Ass'n v. Ramsey, 922 P.2d 237, 240 (Alaska 1996); Alaska Telecom,
Inc. v. Schafer, 888 P.2d 1296, 1299 (Alaska 1995); Glover v.
Western Air Lines, Inc., 745 P.2d 1365, 1367 (Alaska 1987);
Volkswagenwerk, A.G. v. Klippan, GmbH, 611 P.2d 498, 500 (Alaska

Footnote 3:

     In his reply brief Parker raises for the first time the
argument that Alaska would be an inconvenient forum.  We reject
this assertion because Parker fails to show that defense of the
suit would be burdensome or that any witnesses or evidence are
located in California.  Cf. Volkswagenwerk, A.G., 611 P.2d at 502
(holding that although "[i]nconvenience to at least some parties"

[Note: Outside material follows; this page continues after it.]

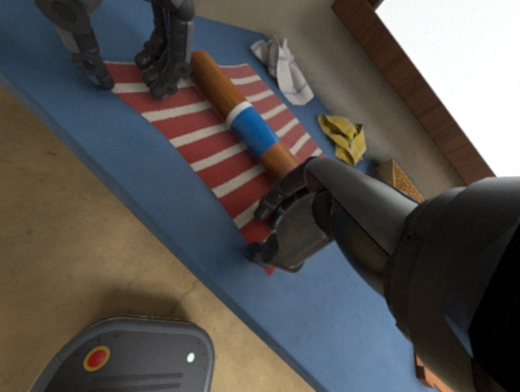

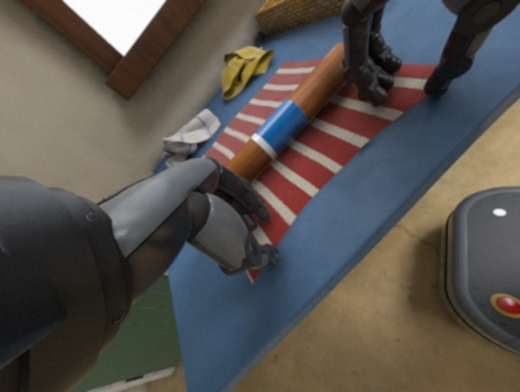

would occur because "legal doctrine, documents, exhibits,
witnesses, and counsel"from Germany and Alaska would be involved,
exercise of personal jurisdiction would not violate due process). 
Further, the State has a fundamental interest as a matter of social
policy in requiring parents to support their children.  The child
was conceived in Alaska and resides in Alaska.  As the child's home
state, Alaska has an interest in protecting the child.